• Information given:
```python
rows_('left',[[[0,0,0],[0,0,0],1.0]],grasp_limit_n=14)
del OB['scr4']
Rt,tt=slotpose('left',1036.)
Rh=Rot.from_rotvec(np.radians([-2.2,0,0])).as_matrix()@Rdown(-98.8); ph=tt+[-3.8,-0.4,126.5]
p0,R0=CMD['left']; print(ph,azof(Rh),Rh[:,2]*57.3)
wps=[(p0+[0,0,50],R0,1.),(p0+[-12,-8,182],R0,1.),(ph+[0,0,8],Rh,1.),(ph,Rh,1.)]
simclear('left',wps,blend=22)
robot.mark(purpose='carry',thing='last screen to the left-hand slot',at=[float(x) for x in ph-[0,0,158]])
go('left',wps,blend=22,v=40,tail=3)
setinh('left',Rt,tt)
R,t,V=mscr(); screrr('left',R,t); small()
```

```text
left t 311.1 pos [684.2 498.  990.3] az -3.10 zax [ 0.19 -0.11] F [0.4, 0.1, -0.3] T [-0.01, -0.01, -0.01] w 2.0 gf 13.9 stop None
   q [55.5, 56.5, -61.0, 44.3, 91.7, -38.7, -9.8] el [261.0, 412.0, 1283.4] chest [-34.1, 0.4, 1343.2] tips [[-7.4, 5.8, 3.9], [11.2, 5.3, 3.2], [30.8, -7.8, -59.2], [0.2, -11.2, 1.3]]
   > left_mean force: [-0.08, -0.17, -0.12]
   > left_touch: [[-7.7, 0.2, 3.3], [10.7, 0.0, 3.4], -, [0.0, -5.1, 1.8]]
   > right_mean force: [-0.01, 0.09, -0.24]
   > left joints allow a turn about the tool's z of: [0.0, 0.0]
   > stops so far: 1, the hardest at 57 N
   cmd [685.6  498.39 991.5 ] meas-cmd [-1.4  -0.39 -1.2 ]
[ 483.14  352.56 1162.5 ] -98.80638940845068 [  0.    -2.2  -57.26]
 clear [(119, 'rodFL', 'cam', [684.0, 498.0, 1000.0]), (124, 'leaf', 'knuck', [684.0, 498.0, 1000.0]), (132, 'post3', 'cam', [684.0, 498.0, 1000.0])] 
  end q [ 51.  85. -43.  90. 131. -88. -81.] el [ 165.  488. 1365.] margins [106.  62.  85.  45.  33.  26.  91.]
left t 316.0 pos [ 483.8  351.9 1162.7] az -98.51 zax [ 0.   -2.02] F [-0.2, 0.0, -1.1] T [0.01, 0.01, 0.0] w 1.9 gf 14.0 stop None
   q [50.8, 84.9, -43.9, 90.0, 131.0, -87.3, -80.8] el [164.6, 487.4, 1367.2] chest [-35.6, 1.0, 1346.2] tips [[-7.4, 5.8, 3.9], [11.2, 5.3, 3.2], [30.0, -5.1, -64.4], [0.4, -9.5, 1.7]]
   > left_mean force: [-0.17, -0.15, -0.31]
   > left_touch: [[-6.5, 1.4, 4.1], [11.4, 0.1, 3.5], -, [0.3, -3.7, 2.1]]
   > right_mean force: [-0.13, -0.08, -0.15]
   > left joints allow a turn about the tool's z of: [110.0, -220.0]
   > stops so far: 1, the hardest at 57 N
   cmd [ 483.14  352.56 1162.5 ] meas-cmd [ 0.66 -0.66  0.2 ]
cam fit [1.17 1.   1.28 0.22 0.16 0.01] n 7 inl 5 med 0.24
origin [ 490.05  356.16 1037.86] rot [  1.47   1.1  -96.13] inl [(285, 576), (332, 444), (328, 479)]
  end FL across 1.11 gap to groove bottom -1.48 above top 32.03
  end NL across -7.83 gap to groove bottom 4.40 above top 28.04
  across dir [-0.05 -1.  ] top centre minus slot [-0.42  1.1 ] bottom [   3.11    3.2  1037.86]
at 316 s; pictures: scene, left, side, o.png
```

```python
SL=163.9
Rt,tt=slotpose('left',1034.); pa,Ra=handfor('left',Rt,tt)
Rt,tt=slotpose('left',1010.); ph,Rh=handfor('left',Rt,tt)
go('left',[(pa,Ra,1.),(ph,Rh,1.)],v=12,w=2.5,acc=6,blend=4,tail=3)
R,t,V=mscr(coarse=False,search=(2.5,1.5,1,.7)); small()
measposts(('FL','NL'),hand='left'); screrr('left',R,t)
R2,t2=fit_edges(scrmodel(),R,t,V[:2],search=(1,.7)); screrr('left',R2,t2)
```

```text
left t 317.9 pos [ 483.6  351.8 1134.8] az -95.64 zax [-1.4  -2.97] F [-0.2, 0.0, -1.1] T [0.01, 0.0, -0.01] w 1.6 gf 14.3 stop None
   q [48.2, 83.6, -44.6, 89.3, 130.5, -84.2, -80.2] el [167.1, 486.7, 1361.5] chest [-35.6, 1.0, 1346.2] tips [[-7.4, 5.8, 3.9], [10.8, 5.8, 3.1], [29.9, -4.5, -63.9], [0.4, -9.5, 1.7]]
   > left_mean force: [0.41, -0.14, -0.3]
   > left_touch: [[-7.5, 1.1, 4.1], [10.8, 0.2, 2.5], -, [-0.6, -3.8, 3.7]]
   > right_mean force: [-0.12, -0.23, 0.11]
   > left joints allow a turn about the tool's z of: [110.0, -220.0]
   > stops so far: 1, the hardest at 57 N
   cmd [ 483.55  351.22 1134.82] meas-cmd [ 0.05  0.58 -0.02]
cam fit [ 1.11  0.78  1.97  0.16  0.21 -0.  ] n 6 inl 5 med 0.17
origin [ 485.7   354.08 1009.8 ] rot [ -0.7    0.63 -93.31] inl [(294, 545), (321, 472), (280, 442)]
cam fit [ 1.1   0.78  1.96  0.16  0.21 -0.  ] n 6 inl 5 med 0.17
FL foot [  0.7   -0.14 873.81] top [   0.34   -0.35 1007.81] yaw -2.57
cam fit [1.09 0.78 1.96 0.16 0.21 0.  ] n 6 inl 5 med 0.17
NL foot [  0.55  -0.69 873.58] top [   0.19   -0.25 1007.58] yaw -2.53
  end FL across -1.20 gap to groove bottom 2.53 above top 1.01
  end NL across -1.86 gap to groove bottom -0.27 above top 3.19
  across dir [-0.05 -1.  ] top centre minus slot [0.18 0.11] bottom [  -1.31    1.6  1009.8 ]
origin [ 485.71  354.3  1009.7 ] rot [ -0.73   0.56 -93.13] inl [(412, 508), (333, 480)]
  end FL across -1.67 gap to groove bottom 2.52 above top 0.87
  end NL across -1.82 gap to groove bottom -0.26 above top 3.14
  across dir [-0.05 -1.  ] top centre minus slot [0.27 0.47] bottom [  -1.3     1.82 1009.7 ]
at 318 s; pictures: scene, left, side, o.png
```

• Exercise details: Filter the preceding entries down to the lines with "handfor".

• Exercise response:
Rt,tt=slotpose('left',1034.); pa,Ra=handfor('left',Rt,tt)
Rt,tt=slotpose('left',1010.); ph,Rh=handfor('left',Rt,tt)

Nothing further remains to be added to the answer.